The lack of information is particularly concerning for two reasons. First, local companies typically reveal limited financial information, and the lack of a credit bureau plus the existence of a large informal banking sector makes it hard to ascertain their solvency without more information.

Secondly, most of Myanmar’s larger businesses form part of even larger conglomerates, some of which are run by individuals still on US sanction lists. In April 2015 Washington removed Win Aung, founder of two companies and head of Myanmar’s Chamber of Commerce, from the list. He is just the fourth person removed since 2012 from a list of over 100 names.

“A major constraint to stock listings here is that some big conglomerates won’t want to go public, while some mid-cap companies may struggle to find the means to do so because it could cost them around $500,000,” said the private equity executive. “Plus, the accounting books of some firms may require extensive auditing work.”

What’s more, the YSX hasn’t even made clarified its minimum financial hurdles for listing companies.

“Company law in Singapore requires listed companies to have a certain level of turnover and assets,” Michael Sien, a Yangon-based lawyer who advises many foreign companies, told FinanceAsia. “This is not yet clear here.”

In fairness, the Myanmar Accountancy Council oversees a 2010 version of the International Financial Regulatory Standard and the SEC has said locally listed companies must abide by them.

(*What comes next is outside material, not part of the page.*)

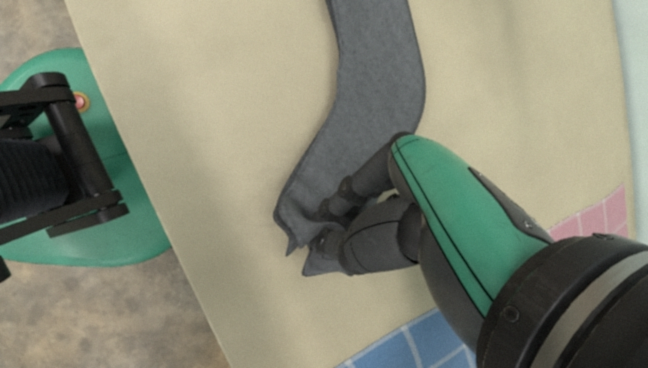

But these rules are five years behind modern standards.  

TOO MUCH, TOO SOON

Even if the 10 approved and budding brokers are all ready and the six designated companies are fit to list (which most aren’t), a stock exchange only functions well when supported by an engaged investor base.

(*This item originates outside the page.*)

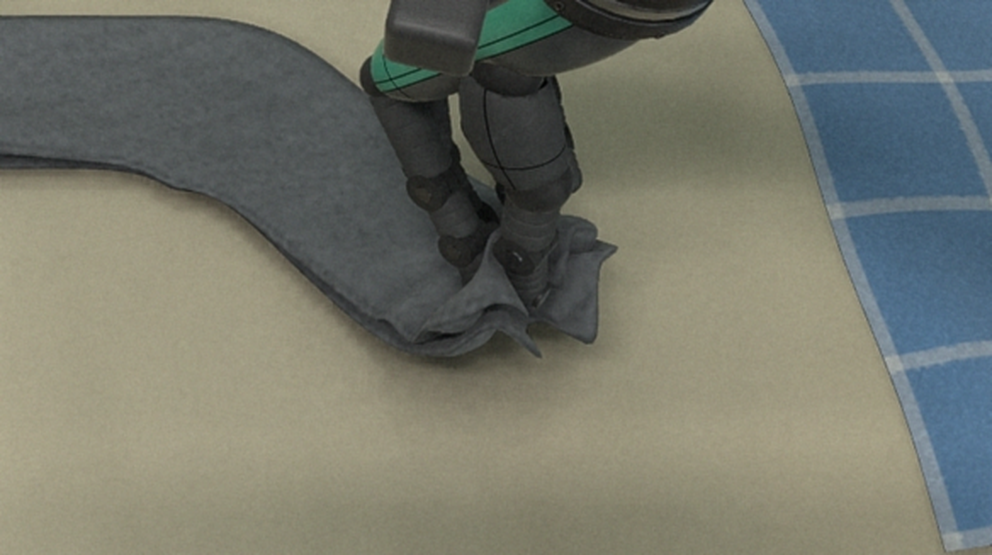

Myanmar doesn’t have any institutional investors, while foreign investors won’t be let in until after the nation’s Foreign Investment Law and the Myanmar Citizen’s Investment Law are combined (Msien said a draft version of the combined law is ready to be approved).

Added to this, the country’s due diligence frailties are likely to slow the entrance of institutional and corporate investors alike.

“The need for due diligence here is substantial, if foreign investors are to take a larger role,” said Nick Freeman, a Yangon-based consultant who advises Myanmar Capital Partners. “If multinational enterprises want to do business here and not risk falling foul of remaining sanctions, they must expect to do more due diligence work than they might in most other countries. And some of the shareholding networks here are quite complex, so it’s not always abundantly clear what’s under the hood.”

As a result, it will be up to local retail investors to support the exchange for the time being.

The country already has an over-the-counter stock market, which trades shares in several companies. So the concept of shares isn’t entirely unfamiliar to the Myanmarese.

But a senior businessman advising a company that is considering listing said the SEC has made minimal efforts to educate the populace about how publicly-traded shares work. “I don’t think local investors are ready yet,” he said.

Instead, brokers and law firms have conducted roadshows to help train would-be investors.

Takashi Takahashi, deputy director for Myanmar Securities Exchange Centre, said MSEC has conducted five open seminars on stock trading, four in Yangon and one in Myanmar’s second-largest city of Mandalay. About 200 to 300 people attended each one.

But five million people live in Yangon and 1.2 million are in Mandalay. It’s very unlikely all potential buyers will have been briefed by the time the first stocks trade.